Although the case was not argued in this way, it is possible to base an argument for the solicitor upon the comments made in Coburn v College, that while no action can be maintained to recover the debt for fees unless and until the bill has been rendered and the time in which a request for taxation might be made has expired, the debt itself was payable immediately.  It is only the remedy of recovery of the debt which has been barred, not the right itself.  Such a distinction was also favoured by a Full Court of this Court in Barratt v Federal Commissioner of Taxation (1992) 92 ATC 4275. There, the question was whether a medical partnership had, by the time the bills were rendered, derived as income fees for bills it had rendered to clients when legislation precluded the recovery of the fees until six months had elapsed without the exercise by the patient of rights to have the bill reviewed. In that sense, the medical fees were analogous to the legal fees in the present case. The Court held that the income was derived when the work was completed. Gummow J, in a judgment with which the other members of the Court agreed, said (at 4283):

"The distinction between the coming into existence of a debt and the operation of impediments upon the recovery of an existing debt is well established and is drawn on in many areas of the law.  A recent example is provided by the decision of the Full Court of this Court in Re Pollack; Ex parte Deputy Federal Commissioner of Taxation 91 ATC 4925 at 4930, 4933, 4936;  (1991) 103 ALR 133 at 140, 144, 147-149, where the effect of the regime established by Part 31A of the New South Wales District Court Rules was considered.
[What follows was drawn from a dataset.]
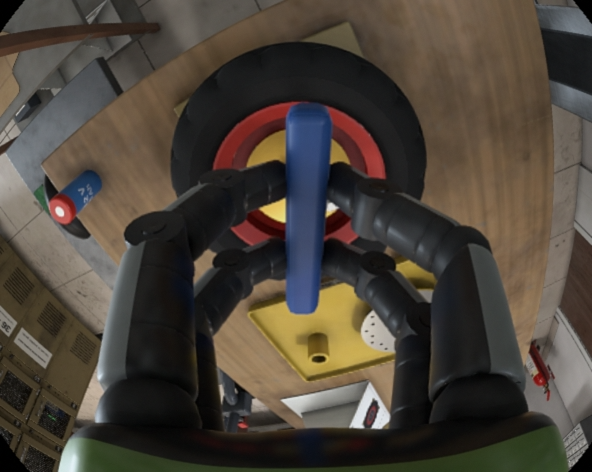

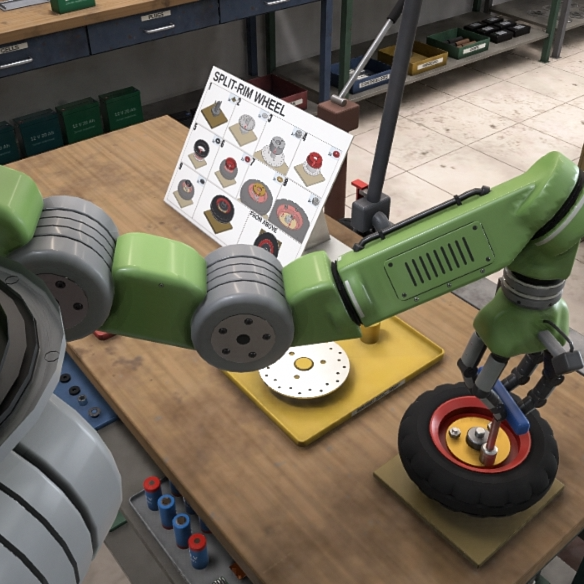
... in Pollack, the effect of the Rules of the District Court was that although the judgment debt subsisted, payment could not be enforced.  In the same category as AGL [Federal Commissioner of Taxation v Australian Gas Light Company 83 ATC 4800; (1983) 74 FLR 13] is the decision of the Victorian Full Court in Re Australia and New Zealand Savings Bank Limited; Mellas v Evriniadis [1972] VR 690, where it was held that the provision requiring production of the passbook before money might be withdrawn from a savings account was a condition precedent to any obligation of the bank to repay moneys deposited therein.  The consequence was that there was no debt owing or accruing from the bank which might be subject to a garnishee order obtained by a creditor of the customer.

Section 41B of the Medical Practitioners Act provides that a person not registered under that statute should not be entitled to sue or otherwise recover any charge or remuneration for any medical or surgical advice, service, attendance or operation given or performed by him.  The effect of S35 is to confirm that those registered under the statute are entitled to sue to recover their charges or remuneration, being a right conferred under the general law of contract.  The limitations imposed by subsection 35(2) upon the institution of actions or suits for recovery of fees or remuneration, and the provision for review in s36, do not stipulate conditions precedent to the existence of any debt.  Rather, they are impediments to enforcement, in the same category as those considered in Re Pollack."

While this argument is not without substance, I am, however, of the view that it should not succeed in the present case.  Were it correct, a creditor whose debt at the time the act of bankruptcy was committed was statute barred in a jurisdiction where the right remained but the remedy was extinguished, could qualify as a petitioning creditor.  For like the solicitor whose bill has not been rendered, such a creditor would have a right to payment immediately, notwithstanding that the remedy to enforce it had been removed.  Yet it is clear in both principle and authority that this is not so.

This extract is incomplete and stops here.